Farm characteristics and management practices— There was no evidence that storing hay or concentrate in a secured manner was significantly associated with disease status. The proportions of horses fed hay that was stored in a secured manner were similar for the case (62/158 [39%]), neurologic control (109/254 [43%]), and non-neurologic control (67/155 [43%]) groups. Similarly, the proportions of horses fed concentrate that was stored in a secured manner were similar for the case (137/158 [87%]), neurologic control (208/252 [83%]), and non-neurologic control (132/155 [85%]) groups. Neither feeding sweet feed nor feeding pelleted or extruded feed exclusively as concentrate was associated with disease status. For horses for which this information was reported, proportions of case, neurologic control, and non-neurologic control horses fed sweet feed exclusively as concentrate were 25%, 26%, and 25%, respectively. Similarly, proportions of case, neurologic control, and non-neurologic control horses fed pelleted or extruded feed exclusively as concentrate were 13%, 13%, and 12%, respectively.
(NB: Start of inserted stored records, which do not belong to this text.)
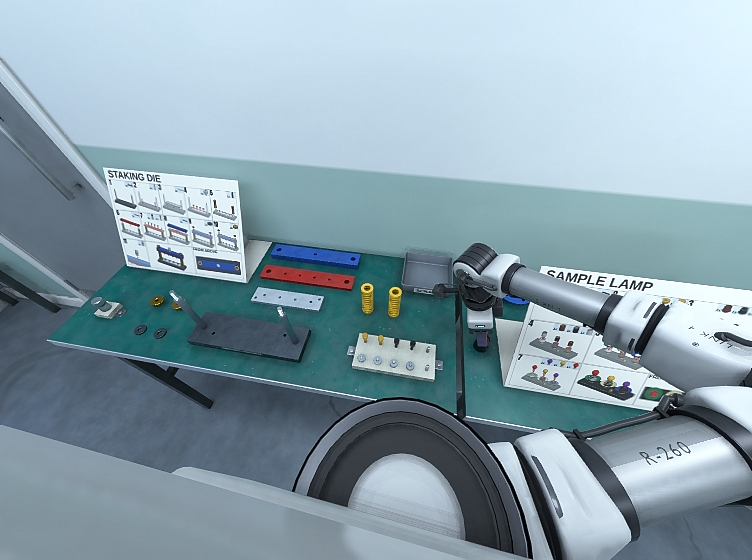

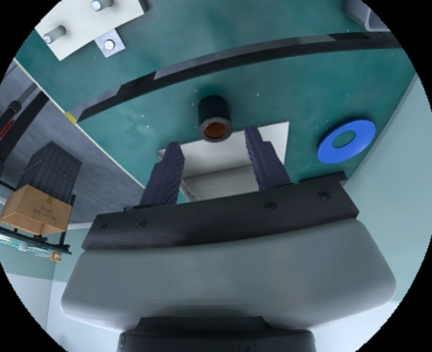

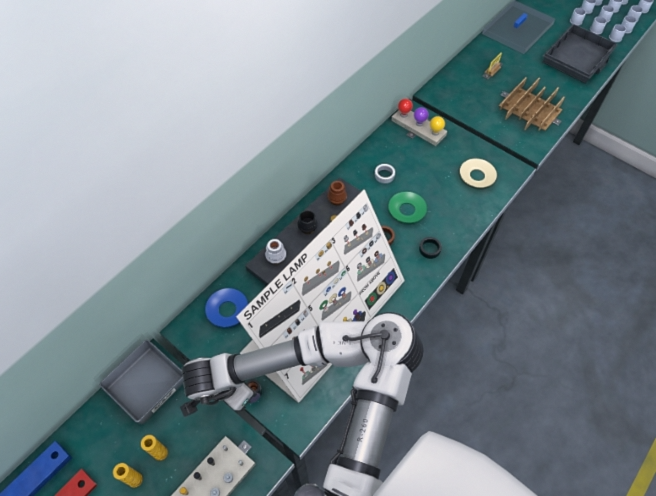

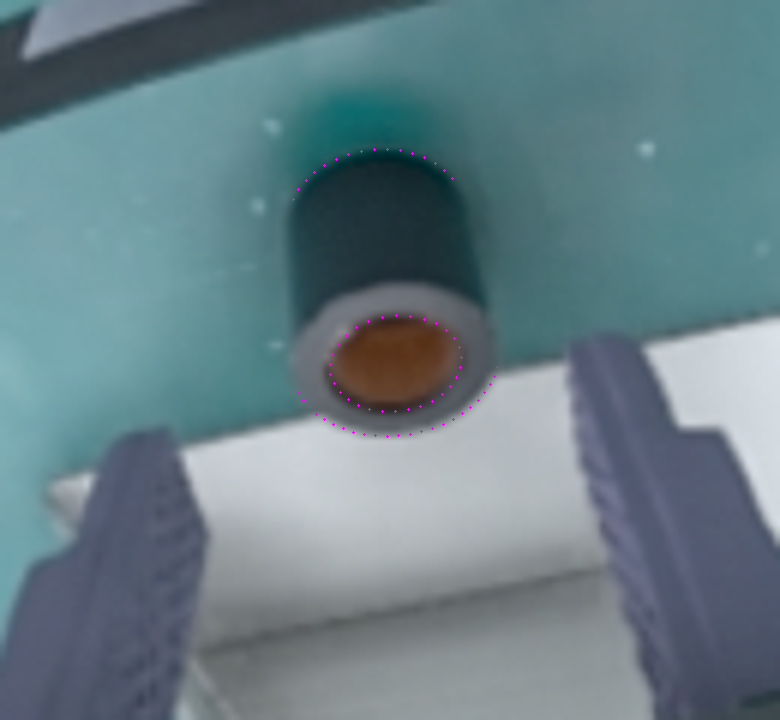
Duration of residence on the current premises was greater for non-neurologic control horses than for case horses, but was not different between neurologic control horses and case horses (Table 2). Median duration of residence on the current premises was 12 months (IQR, 6 to 36 months) for case horses, 12 months (IQR, 6 to 30 months) for neurologic control horses, and 24 months (IQR, 6 to 60 months) for non-neurologic control horses.
Results of bivariate polytomous logistic regression analysis of risk factors potentially associated with EPM among horses examined at 11 referral hospitals in the United States.
Reported observation of opossums within a 1-mile radius of the current residence was not significantly associated with disease status. Proportions of horses for which it was reported that opossums were seen within a 1-mile radius of the current residence were 70% (107/153) for case horses, 73% (180/246) for neurologic control horses, and 78% (118/151) for non-neurologic control horses. Presence of cats on the premises was associated with disease status (Table 2). Proportions of horses for which it was reported that cats resided on the premises were 95% (151/159) for case horses, 88% (222/251) for neurologic control horses, and 89% (137/154) for neurologic control horses.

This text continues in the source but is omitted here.